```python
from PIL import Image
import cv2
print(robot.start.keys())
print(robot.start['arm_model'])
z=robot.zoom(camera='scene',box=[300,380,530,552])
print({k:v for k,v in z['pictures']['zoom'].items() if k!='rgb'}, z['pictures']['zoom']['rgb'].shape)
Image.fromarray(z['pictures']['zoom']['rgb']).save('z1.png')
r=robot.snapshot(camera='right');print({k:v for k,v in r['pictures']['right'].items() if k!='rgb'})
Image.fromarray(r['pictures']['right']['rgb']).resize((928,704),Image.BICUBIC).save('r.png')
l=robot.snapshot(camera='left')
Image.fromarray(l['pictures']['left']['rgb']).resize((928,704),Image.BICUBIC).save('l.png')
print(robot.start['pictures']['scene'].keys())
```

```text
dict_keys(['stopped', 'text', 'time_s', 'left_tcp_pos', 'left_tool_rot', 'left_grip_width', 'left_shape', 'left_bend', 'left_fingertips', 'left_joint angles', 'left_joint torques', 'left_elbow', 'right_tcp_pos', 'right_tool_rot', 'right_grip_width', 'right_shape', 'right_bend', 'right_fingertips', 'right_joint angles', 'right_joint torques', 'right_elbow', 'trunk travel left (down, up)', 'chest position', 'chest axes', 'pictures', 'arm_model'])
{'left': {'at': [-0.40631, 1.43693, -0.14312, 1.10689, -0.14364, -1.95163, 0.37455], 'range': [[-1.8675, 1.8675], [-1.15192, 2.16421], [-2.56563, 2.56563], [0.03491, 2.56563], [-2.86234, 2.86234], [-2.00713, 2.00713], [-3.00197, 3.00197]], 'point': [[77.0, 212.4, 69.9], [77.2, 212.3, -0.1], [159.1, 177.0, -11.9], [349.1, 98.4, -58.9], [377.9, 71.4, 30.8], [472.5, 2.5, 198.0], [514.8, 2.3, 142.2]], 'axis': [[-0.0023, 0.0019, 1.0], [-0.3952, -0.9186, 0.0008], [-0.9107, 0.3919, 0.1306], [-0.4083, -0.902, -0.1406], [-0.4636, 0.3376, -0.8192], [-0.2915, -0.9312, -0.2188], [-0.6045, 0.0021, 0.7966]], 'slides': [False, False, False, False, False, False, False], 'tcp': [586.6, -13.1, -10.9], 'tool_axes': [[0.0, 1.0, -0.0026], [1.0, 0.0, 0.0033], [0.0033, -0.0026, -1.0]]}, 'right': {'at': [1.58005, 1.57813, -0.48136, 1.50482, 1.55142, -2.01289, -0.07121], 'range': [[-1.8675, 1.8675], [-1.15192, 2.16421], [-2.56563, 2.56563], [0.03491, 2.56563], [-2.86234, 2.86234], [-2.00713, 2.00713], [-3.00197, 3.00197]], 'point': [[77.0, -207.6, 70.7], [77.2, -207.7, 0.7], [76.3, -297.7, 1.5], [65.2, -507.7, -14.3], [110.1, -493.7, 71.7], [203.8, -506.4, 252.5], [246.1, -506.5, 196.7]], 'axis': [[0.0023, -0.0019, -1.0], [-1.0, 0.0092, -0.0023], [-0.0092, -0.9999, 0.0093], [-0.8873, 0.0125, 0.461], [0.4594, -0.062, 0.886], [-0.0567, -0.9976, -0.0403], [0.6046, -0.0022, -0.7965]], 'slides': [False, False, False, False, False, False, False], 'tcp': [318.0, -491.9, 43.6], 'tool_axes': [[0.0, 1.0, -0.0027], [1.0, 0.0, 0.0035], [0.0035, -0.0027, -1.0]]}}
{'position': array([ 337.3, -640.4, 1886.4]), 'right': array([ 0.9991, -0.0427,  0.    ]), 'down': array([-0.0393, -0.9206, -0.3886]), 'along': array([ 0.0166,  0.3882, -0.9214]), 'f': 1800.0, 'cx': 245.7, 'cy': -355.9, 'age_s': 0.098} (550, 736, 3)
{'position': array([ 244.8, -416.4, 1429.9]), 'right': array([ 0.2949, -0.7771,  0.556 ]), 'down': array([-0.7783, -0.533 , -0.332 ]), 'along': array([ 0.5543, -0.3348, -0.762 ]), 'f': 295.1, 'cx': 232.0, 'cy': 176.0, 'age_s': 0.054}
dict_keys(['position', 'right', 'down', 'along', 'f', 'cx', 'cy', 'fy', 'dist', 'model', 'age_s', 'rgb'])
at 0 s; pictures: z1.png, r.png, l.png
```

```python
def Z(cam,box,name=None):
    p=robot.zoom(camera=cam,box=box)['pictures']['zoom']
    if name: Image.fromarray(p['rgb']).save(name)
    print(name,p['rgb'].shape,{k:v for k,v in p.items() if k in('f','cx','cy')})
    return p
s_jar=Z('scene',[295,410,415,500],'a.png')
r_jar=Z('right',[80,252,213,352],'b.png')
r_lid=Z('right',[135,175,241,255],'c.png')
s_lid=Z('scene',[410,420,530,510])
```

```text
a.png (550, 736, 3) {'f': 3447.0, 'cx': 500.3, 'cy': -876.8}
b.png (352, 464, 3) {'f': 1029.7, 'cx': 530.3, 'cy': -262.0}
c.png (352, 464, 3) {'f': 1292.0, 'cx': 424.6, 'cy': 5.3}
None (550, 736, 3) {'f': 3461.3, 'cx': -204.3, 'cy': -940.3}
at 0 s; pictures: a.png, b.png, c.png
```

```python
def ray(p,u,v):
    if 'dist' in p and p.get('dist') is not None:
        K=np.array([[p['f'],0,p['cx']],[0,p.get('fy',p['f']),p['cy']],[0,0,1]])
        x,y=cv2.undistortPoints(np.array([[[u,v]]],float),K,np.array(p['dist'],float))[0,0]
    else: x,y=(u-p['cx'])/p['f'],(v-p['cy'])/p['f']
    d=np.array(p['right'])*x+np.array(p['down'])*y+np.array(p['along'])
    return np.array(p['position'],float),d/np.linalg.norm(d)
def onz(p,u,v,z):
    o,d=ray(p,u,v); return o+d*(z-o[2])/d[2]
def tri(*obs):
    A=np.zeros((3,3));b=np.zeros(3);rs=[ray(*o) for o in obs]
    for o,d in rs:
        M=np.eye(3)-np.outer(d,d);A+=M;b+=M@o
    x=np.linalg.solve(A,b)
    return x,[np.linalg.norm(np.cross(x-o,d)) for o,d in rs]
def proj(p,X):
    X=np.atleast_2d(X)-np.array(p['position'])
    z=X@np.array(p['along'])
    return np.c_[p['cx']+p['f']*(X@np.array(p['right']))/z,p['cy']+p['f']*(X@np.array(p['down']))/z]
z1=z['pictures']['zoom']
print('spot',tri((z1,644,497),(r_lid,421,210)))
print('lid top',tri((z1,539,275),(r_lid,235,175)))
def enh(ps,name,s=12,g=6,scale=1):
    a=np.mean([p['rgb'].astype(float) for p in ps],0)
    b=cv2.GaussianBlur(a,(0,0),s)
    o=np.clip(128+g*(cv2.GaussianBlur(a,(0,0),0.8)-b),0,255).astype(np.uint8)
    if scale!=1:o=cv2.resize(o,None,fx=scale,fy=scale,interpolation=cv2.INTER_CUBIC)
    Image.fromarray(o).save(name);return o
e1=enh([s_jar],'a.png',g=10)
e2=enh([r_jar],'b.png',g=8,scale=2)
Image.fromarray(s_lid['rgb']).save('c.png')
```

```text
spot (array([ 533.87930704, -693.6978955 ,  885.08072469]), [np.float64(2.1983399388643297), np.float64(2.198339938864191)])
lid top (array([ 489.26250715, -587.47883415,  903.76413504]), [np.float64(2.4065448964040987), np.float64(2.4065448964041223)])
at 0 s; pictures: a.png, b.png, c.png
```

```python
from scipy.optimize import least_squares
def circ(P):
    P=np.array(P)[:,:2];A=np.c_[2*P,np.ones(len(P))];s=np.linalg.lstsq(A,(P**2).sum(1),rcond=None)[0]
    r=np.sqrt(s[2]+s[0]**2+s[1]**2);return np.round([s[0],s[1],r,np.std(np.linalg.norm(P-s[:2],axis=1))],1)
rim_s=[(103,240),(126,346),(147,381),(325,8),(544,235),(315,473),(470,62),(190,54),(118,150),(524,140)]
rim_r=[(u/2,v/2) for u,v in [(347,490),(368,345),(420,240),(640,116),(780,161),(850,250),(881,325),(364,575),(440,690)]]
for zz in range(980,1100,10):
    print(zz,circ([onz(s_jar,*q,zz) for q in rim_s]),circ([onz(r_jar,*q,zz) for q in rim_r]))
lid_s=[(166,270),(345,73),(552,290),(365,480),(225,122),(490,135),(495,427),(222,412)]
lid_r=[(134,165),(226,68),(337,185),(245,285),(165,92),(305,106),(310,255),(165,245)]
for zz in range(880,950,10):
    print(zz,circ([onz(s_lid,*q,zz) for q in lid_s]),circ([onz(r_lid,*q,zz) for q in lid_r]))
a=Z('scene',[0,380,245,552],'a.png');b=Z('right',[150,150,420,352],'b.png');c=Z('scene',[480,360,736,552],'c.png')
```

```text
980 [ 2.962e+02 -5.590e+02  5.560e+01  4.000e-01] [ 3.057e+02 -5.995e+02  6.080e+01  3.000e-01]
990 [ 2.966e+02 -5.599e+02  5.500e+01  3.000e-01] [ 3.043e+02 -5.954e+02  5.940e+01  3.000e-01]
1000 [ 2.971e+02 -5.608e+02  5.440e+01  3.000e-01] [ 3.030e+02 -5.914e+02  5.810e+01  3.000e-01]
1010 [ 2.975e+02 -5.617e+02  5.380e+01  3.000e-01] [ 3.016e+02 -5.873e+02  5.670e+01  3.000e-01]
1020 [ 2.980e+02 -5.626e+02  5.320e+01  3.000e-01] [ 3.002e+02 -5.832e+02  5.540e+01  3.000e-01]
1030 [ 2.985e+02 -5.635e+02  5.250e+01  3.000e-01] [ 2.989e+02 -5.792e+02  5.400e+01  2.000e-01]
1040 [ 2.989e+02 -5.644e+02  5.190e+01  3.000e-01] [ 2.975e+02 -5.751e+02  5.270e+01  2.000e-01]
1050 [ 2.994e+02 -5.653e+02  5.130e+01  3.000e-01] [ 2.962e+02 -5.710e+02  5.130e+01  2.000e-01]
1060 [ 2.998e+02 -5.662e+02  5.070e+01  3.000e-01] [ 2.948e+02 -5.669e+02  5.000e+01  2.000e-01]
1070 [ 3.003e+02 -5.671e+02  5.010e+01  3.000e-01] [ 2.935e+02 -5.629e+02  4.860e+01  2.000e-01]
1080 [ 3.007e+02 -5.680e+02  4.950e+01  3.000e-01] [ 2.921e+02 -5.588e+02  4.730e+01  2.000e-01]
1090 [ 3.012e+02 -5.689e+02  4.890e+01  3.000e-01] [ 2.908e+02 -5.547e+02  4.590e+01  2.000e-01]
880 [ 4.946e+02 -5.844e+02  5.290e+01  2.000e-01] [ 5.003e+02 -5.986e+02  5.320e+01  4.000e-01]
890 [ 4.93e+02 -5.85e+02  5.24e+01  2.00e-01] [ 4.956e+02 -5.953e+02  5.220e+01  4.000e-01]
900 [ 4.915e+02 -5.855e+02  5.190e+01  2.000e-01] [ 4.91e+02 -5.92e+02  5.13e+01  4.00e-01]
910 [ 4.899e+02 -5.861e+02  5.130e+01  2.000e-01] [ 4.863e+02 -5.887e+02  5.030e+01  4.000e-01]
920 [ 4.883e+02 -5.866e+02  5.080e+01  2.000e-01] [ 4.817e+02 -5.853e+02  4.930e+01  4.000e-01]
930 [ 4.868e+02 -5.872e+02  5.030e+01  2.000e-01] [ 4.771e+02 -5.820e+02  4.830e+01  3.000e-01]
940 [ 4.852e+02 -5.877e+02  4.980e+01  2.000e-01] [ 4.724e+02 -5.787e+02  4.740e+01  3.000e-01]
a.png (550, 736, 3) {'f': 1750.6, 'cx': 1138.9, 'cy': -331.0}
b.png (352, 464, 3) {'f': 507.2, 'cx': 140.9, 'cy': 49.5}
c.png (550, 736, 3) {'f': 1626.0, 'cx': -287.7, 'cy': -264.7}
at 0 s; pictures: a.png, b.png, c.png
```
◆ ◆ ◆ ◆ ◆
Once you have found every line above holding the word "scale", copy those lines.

def enh(ps,name,s=12,g=6,scale=1):
    if scale!=1:o=cv2.resize(o,None,fx=scale,fy=scale,interpolation=cv2.INTER_CUBIC)
e2=enh([r_jar],'b.png',g=8,scale=2)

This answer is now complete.